Достоевский полагал, что Россия выйдет на столбовую дорогу истории без разрушительных потрясений, «без опасных salto mortale» – как он выразился однажды во «Времени».
И Достоевский, и его ближайшие оппоненты желали блага народу. Вся деятельность народников, как они полагали, тоже была направлена на реализацию формулы «наш демос ожидает счастливая будущность».
«Г. Достоевский, – писал П. Ткачёв, – вовсе и не подозревает, что в его мечтаниях решительно нет никакого фактического содержания, и мыслит он не реально, а Бог знает как, – хоть святых вон выноси. В то же время сколько искренности, сколько любви, и сколько фанатизма в его привязанности к народу, к России»[355].
Позднейшие исследователи попытаются разрешить эту «неувязку». Они найдут, наконец, определение народолюбию Достоевского: они будут именовать таковое «реакционным демократизмом»[356]. Формула, как видим, на редкость ёмкая. Однако имеет ли она отношение собственно к Достоевскому?
«Я не хочу мыслить и жить иначе, как с верой, что все наши девяносто миллионов русских (или там сколько их тогда народится) будут все, когда-нибудь, образованы, очеловечены и счастливы»[357].
Свой демократизм Достоевский вынес из «мрачных пропастей земли».

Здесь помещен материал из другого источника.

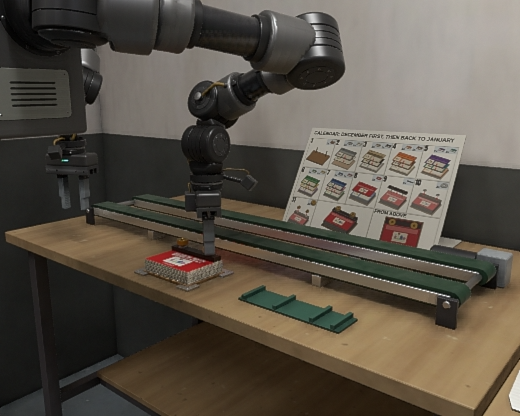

Но почему бывший узник Мёртвого дома именно теперь заговорил о «всеобщем демократическом настроении»?
У него были к тому серьёзные причины.
По меткому выражению Глеба Успенского, литература и общество начали «строить народу глазки»[358]. «Мой, мой! наш, наш! слышится со всех сторон, и бедного мужика рвут на клочки внезапно возлюбившие его интеллигентные господа, ещё так недавно смотревшие на него, как на простую оброчную статью».
Публицисты демократического лагеря не скрывали откровенной издёвки. Ибо они весьма близко знали тех людей, для которых вопрос о народе из области теоретических рассуждений давно перешел в практическую плоскость.

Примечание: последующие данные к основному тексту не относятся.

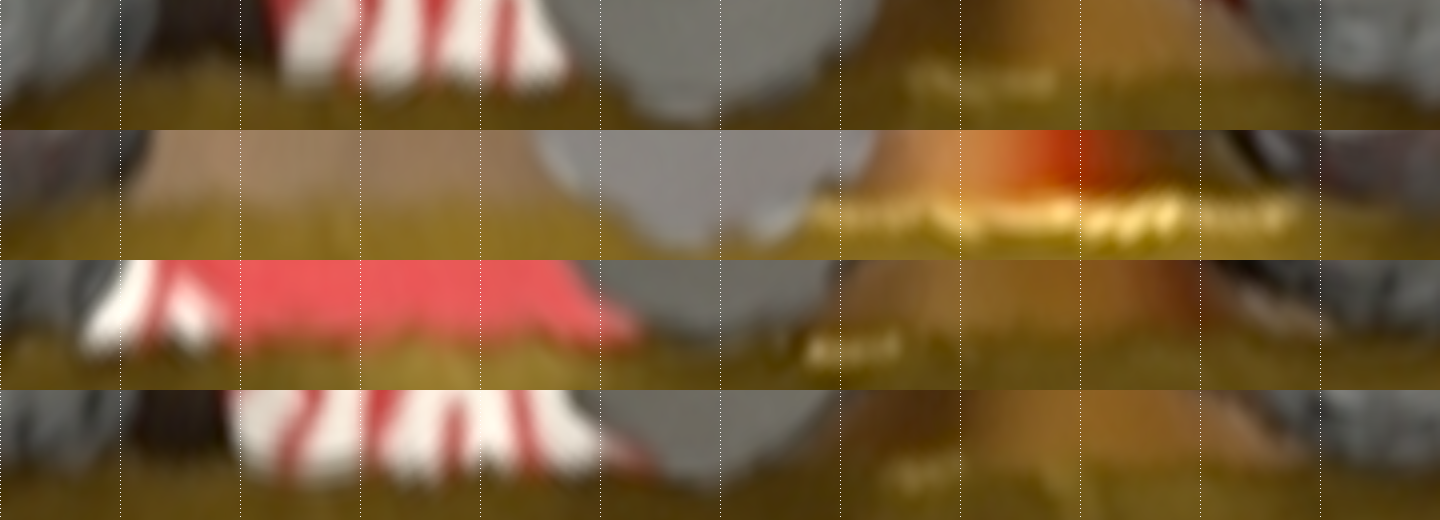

Об этих людях не мог не знать и Достоевский.
Весной 1874 г. сотни юношей и девушек направились в глубь России. «Хождение в народ», как известно, окончилось провалом. Однако прецедент был создан. По-своему он был не менее значителен, чем «прецедент» 1861 г. Впервые общество (т. е. его образованная часть, «верх») буквально двинулось навстречу народу.
Жизнь явила пока только одну форму того «соединения», к которому Достоевский не уставал призывать еще с начала 1860-х гг. И форма эта – вне зависимости от субъективных пожеланий «почвенников» – оказалась чревата революцией.

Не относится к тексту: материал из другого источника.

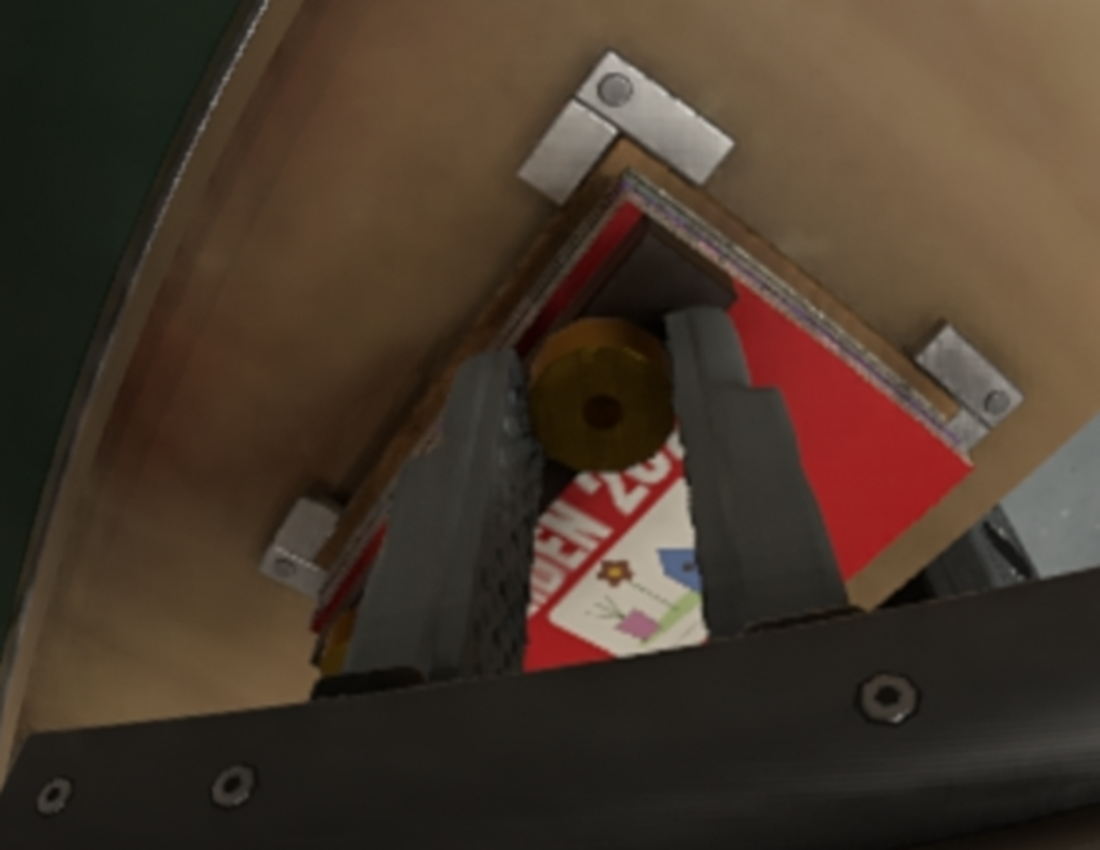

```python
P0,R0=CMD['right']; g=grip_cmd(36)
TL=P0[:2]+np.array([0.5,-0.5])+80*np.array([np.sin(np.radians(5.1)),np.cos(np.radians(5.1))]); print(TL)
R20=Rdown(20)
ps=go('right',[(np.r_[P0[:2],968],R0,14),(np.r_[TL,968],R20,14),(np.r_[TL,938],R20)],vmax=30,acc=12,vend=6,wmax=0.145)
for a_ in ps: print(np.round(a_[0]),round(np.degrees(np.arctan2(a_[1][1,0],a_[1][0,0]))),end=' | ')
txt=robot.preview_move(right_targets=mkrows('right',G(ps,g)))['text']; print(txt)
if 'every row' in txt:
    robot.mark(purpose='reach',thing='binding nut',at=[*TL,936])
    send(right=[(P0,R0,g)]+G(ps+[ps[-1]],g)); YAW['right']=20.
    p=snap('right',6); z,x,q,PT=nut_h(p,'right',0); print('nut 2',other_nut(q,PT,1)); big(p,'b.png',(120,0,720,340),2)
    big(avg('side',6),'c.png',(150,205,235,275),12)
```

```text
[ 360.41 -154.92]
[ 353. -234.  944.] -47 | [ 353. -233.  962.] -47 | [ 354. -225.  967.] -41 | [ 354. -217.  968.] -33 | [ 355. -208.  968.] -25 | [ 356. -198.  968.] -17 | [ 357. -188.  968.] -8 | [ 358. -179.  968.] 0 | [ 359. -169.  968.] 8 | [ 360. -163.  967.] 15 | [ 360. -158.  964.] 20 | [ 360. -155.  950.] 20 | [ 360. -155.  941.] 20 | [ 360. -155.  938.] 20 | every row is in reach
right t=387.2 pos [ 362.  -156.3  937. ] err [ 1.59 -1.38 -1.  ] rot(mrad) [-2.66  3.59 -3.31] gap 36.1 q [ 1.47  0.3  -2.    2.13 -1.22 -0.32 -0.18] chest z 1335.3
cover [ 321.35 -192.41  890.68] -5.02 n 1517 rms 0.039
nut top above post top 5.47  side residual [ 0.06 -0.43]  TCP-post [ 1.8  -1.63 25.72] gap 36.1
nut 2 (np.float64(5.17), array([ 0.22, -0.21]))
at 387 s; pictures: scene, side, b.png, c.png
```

Шаг был сделан именно в том направлении, следование которому должно было, по убеждению Достоевского, отвратить всякую возможность социального взрыва.
Шаг к народу оказывался одновременно шагом к грядущим катаклизмам.
Разумеется, автор «Бесов» ни в коей мере не сочувствовал тем политическим целям, которые ставили перед собой революционеры 1874 г. Но, осуждая методы, Достоевский высоко ценил сам порыв. Представляется, что в словах писателя о «всеобщем демократическом настроении», помимо прочего, сказались прямые отголоски того движения, у истоков которого стояла русская радикальная молодёжь.
В записных тетрадях к «Дневнику» мы находим такую характеристику «разъединённого» общества: «Ничто не смущает этих обособленных, ничто не сближает их. Они факт<ически?> стоят рядом друг с другом, и каждый ничего кроме себя знать не хочет и не видит на свете. Грустно, хотя оптимизм бросившейся в народ молодёжи не даст ли противоположные плоды? Я выставляю лишь факт»[359].
Теперь посмотрим, что говорится по этому же поводу в самом «Дневнике»: «Честность, искренность нашего общества не только не подвержены сомнению, но даже бьют в глаза. Вглядитесь и увидите, что у нас прежде всего вера в идею, в идеал, а личные, земные блага лишь потом. <…> В этом смысле наше общество сходно с народом… и в этом даже его главный пункт соединения с народом»[360].
При сопоставлении этих двух высказываний: одного – «для себя», другого – «на публику», бросается в глаза очевиднейшее противоречие. В первом случае – решительное порицание «обособления», во втором – хвала «честности и искренности». В каком же случае «искренен» сам автор?